Он покачнулся и едва не упал со своей импровизированной ораторской тумбы, не удержи его вовремя товарищи под дружный смех и шутки над его неуклюжестью.
— Виват! — прогремел ответный хор голосов офицеров, что были в палатке в тот час, отмечая перемирие, заключенное уже прошлым днем, судя по тускло сияющим на темном небосводе звездам. Поднялись вверх кубки, а то и простые глиняные кружки, но с дорогим французским вином, что отыскалось в окрестностях для победителей. Поднял свой бокал и Андрей, присоединяясь к этой короткой, но такой эмоциональной речи.
— Улыбнулись бы, Андрей Павлович, а то от вашего лица так тоскливо становится на душе, — усмехнулся стоявший рядом с ним офицер-конногвардеец (Т. е. офицер лейб-гвардии Конного полка). — Будто и не мир получили вовсе.
— Вы бы лучше, чем лицом моим любоваться, придержали бы своего штаб-ротмистра, Александр Иванович, а то поутру выступать парадом, — отозвался Андрей, отпивая вина из бокала. — Какой уж тут ему будет парад! Ему отдохнуть бы…
— Да заснешь в такую ночь! Андрей! Андрей, ты понимаешь, что сие знаменует? — Кузаков приобнял его за плечи, сжал с силой пальцы, дернув при том эполет. — Наполеону скоро конец! Понимаешь? Войне — конец! Домой! Вскорости — домой!
— Я понимаю, — они сдвинули бокалы, тихонько звякнув толстым стеклом. — Пустишь к себе на ночь?

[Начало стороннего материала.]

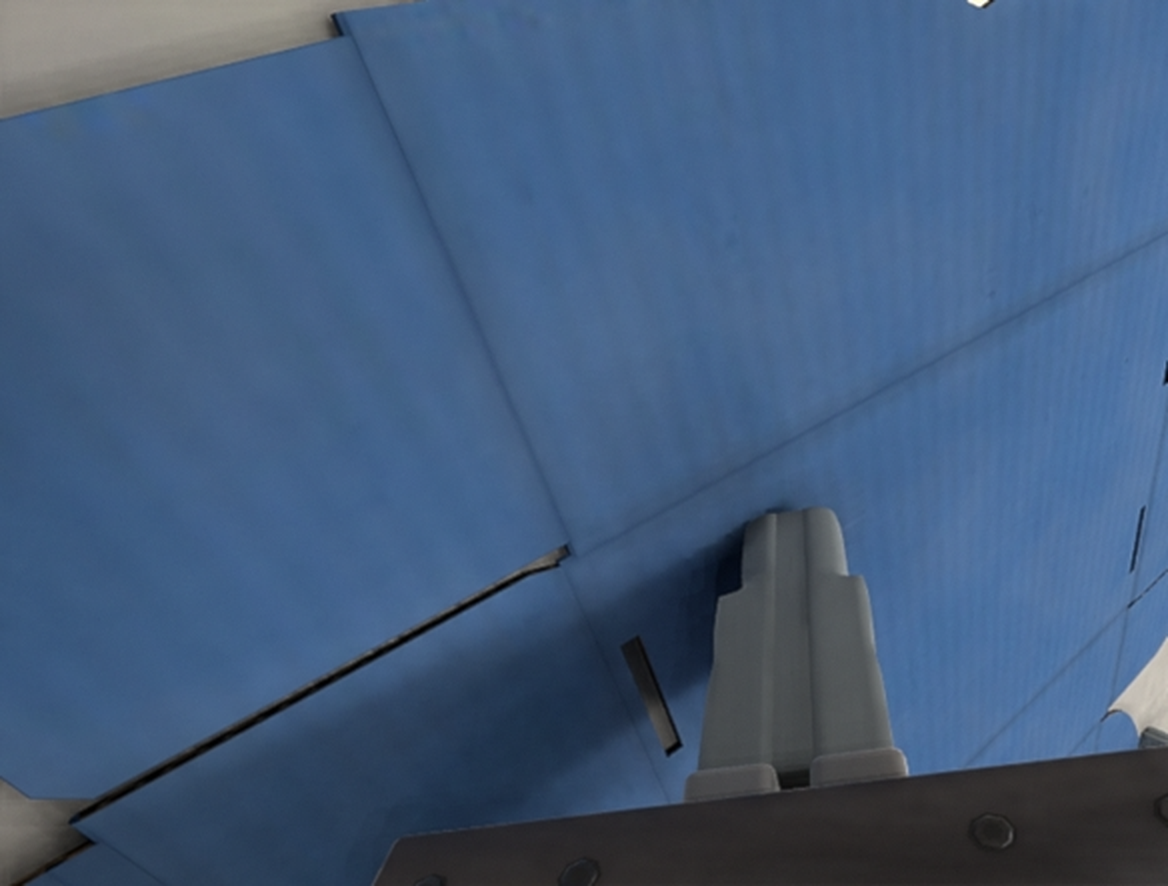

— О чем разговор? Коли тебе по душе моя компания, то добро пожаловать к моему скромному очагу! — ответил ему Кузаков, ротмистр гвардейского Конного полка. Они были знакомы еще со времен похода австрийского похода, ходили в одни атаки при Аустерлице и Фридлянде. Потом в России, правда, их пути несколько разошлись — Андрей вышел в долгосрочный отпуск, а Александр остался в Петербурге, лишь изредка обменивались письмами. И в начале войны снова не довелось увидеться — Кузаков был серьезно ранен под Смоленском и отбыл в свое имение под Ростовом Великим залечивать раны. Потом им довелось встретиться только в Саксонии, куда тот прибыл в свой полк после поправки. И снова пошли бок о бок через сражения к той виктории, что уже так ясно виднелась на горизонте и особенным светом засияла под стенами Парижа.
— Только вот мои условия не таковы, как твои, mon ami, мне приходится делить ночлег с офицерами полка, — Кузаков отпил вина, сосредоточенно глядя на собеседника. — Что, mon ami? Слыхал я, твоя кузина почтила нас своим присутствием. Снова будешь жить у меня? Noblesse oblige, n'est-ce pas? (Дословно, как и желает передать Кузаков — благородство обязывает, не правда ли? (фр.)) Я всегда тебе говорил, даже еще тогда в Петербурге — требования твоей души заведут тебя не той дорогой.